Après le feu vert du Conseil Constitutionnel, la loi Hadopi peut entrer en application. Avocat spécialisé en propriété intellectuelle, Stéphane Rançon analyse les spécificités du dispositif français.

Recalé partiellement par le Parlement au printemps, révisé au cours de l’été, le dispositif public de lutte contre le piratage des œuvres culturelles par internet va pouvoir entrer en vigueur prochainement.

Dans la pratique, les premiers messages d’avertissement aux abonnés pris « en flagrant délit » de piratage pourront être envoyés en début d’année prochaine.

Saisi par les parlementaires socialistes, le Conseil constitutionnel a en effet validé le 22 octobre à une exception près le projet de loi Hadopi 2, tel qu’il a été voté par le Parlement en septembre.
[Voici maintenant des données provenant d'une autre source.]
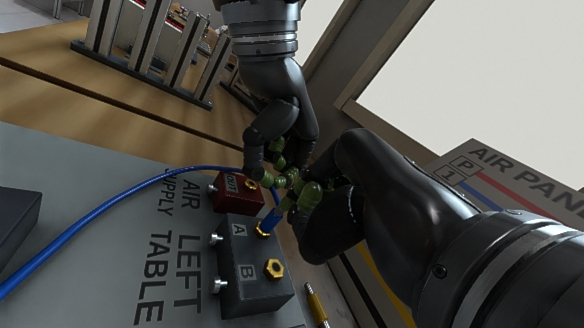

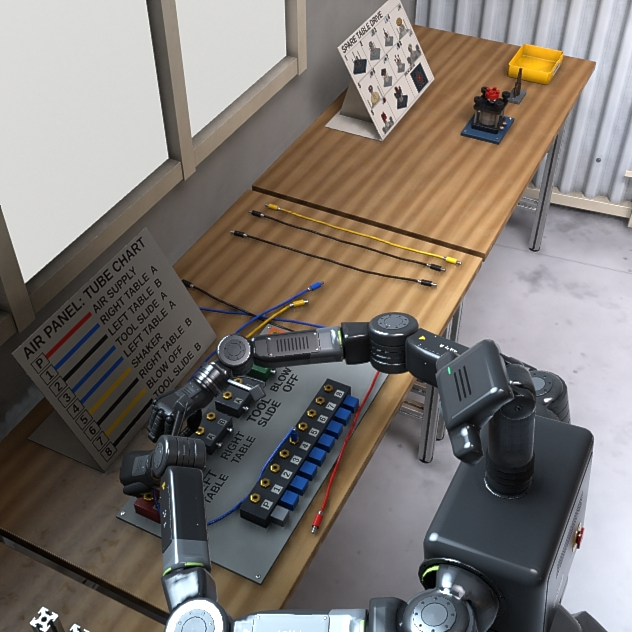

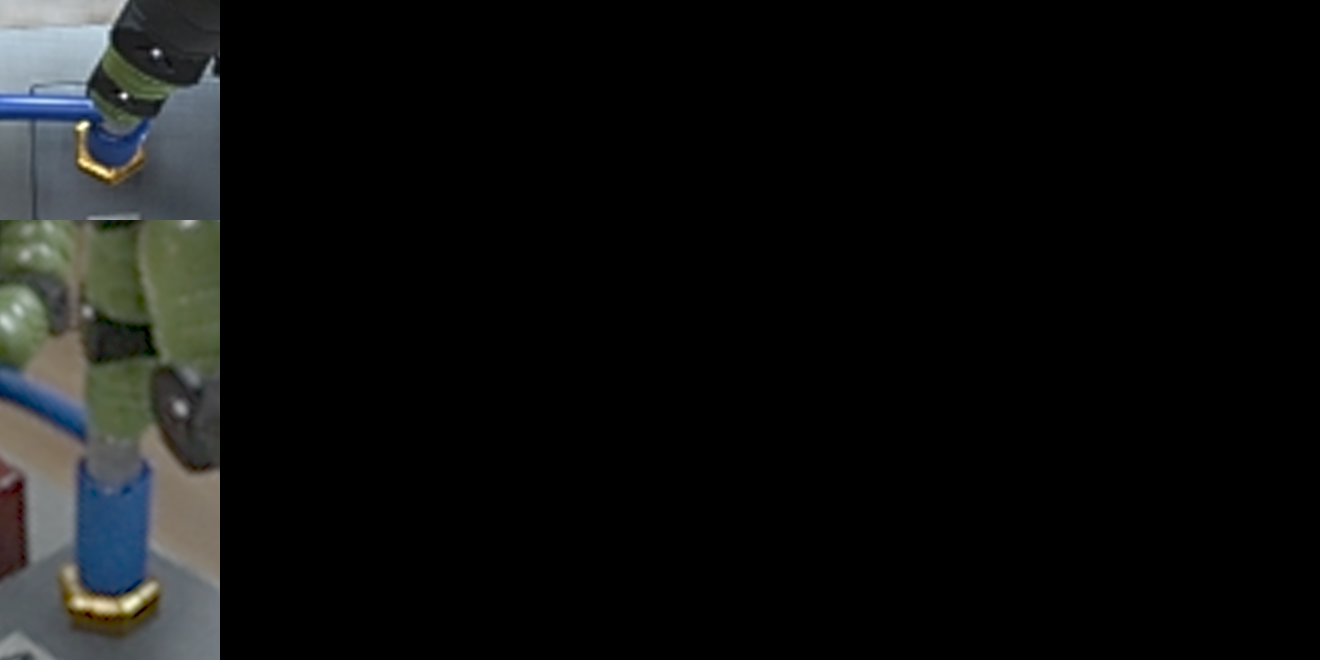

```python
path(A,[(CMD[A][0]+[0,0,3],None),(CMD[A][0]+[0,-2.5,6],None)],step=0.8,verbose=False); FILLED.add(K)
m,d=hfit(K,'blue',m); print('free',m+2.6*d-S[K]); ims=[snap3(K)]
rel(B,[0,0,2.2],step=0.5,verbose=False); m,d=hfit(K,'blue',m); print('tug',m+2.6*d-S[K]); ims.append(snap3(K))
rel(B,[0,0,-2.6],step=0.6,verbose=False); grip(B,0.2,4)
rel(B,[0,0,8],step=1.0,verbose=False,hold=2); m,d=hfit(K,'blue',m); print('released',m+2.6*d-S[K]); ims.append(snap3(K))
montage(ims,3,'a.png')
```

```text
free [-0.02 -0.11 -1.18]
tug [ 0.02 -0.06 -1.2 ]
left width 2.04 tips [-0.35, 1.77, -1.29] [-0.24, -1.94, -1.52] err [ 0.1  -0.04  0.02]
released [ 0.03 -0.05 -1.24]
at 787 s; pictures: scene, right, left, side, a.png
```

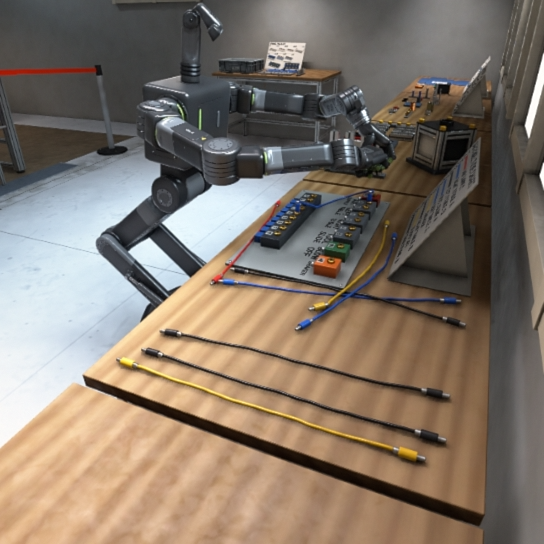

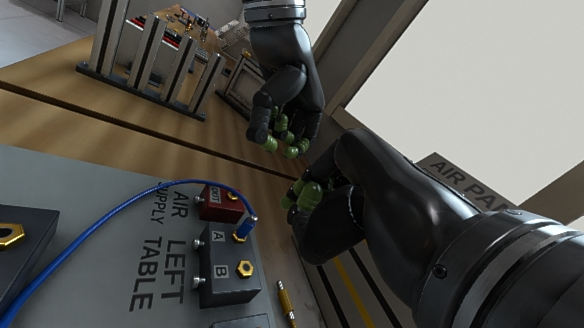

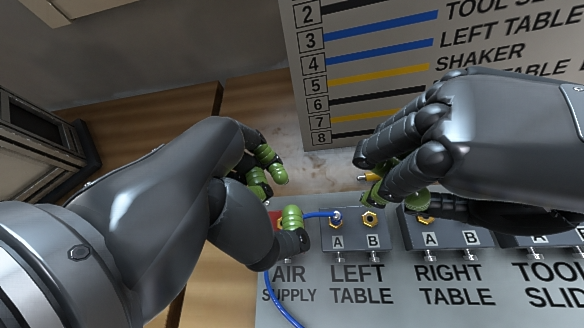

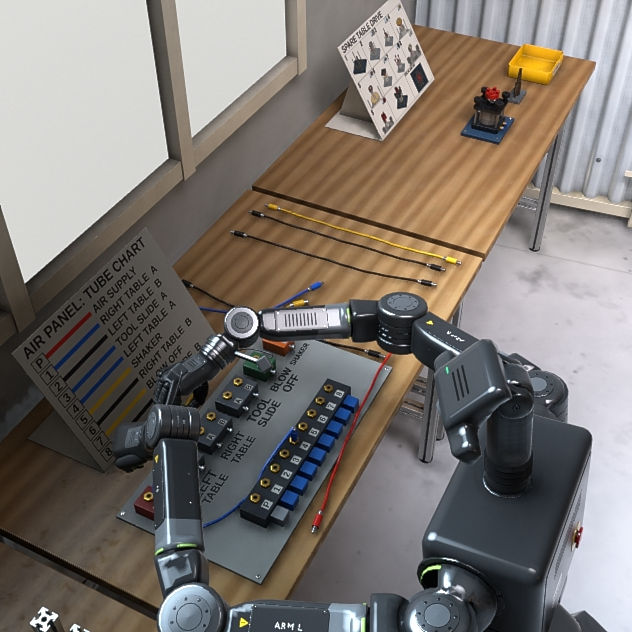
Les « sages » ont « uniquement » censuré un article du texte qui permettait « au juge de statuer par ordonnance pénale sur la demande de dommages et intérêts », estimant « qu’il incombait alors au législateur de fixer dans la loi les règles applicables et non de les renvoyer au décret ».

Pour Place Publique, M° Stéphane Rançon, avocat au barreau de Paris, décrypte les mesures qui vont s’appliquer et met en lumière l’évolution en Europe des protections contre le piratage sur internet.

Place Publique : Quel est le principe central du dispositif français tel qu’il va s’appliquer prochainement avec la création de la Haute Autorité pour la Diffusion des Œuvres et la Protection des droits sur Internet (HADOPI) ?

Stéphane Rançon : La France institue un système de prévention du téléchargement illégal par internet en appliquant des sanctions graduées pouvant aller jusqu’à des amendes et à la suspension de l’abonnement à internet. Aux côtés de ce volet répressif, il est prévu de renforcer l’offre légale de contenus disponibles sur internet notamment en raccourcissant le délai pour la diffusion de films après leur sortie en salle : de 6 mois actuellement à 4 mois pour les DVD.

PP : Le pouvoir de sanction est désormais confié au juge et non plus, comme le souhaitait dans un premier temps le gouvernement, à une autorité administrative. Reste que la loi retient un processus de sanction spécifique, l’ordonnance pénale, plutôt inhabituel …

SR : Incontestablement, le mécanisme de l’ordonnance pénale est dérogatoire au droit commun et attentatoire aux droits de la défense. Ce système permet en effet de sanctionner le contrevenant sans qu’il ne soit préalablement averti. Il a été appliqué pour lutter contre l’insécurité routière et parvenir ainsi à des résultats probants. En fait, on montre maintenant du doigt les délinquants du téléchargement comme les délinquants routiers !

PP : La France se place ainsi en tête des pays protecteurs des droits des auteurs…

SR : A l’évidence. Mais en Europe, la Suède dispose aussi d’un système rigoureux contre le piratage sur internet, qui cependant engendre de nombreux problèmes pour son application. Et le Royaume-Uni étudie –le vote pourrait intervenir fin novembre- un projet de même inspiration qui adopterait le principe de la riposte graduée et envisagerait notamment comme sanction pour les contrevenants la diminution de la bande passante. Le gouvernement du Royaume-Uni souhaite « durcir » ce système répressif et inclure la possibilité de suspendre l’accès à internet.

PP : La suspension de l’abonnement à internet est pourtant une mesure contestée au motif qu’elle prive de l’accès à des services indispensables et constitue une privation de libertés ?

SR : Le Parlement européen a déjà considéré, dans un vote émis en 2008, que l’on ne pouvait sanctionner le piratage de contenus sur internet par la coupure de l’accès à internet. Actuellement, le Parlement et la Commission européenne travaillent sur une série de mesures regroupées dans ce que l’on appelle le paquet Télécoms. Le projet est en cours mais une majorité se dégage sur cette question, à savoir que l’accès à internet représente un droit fondamental et qu’on ne saurait y porter atteinte sans une décision préalable de justice. La nouvelle loi française contourne donc cette difficulté mais au détriment des droits de la défense.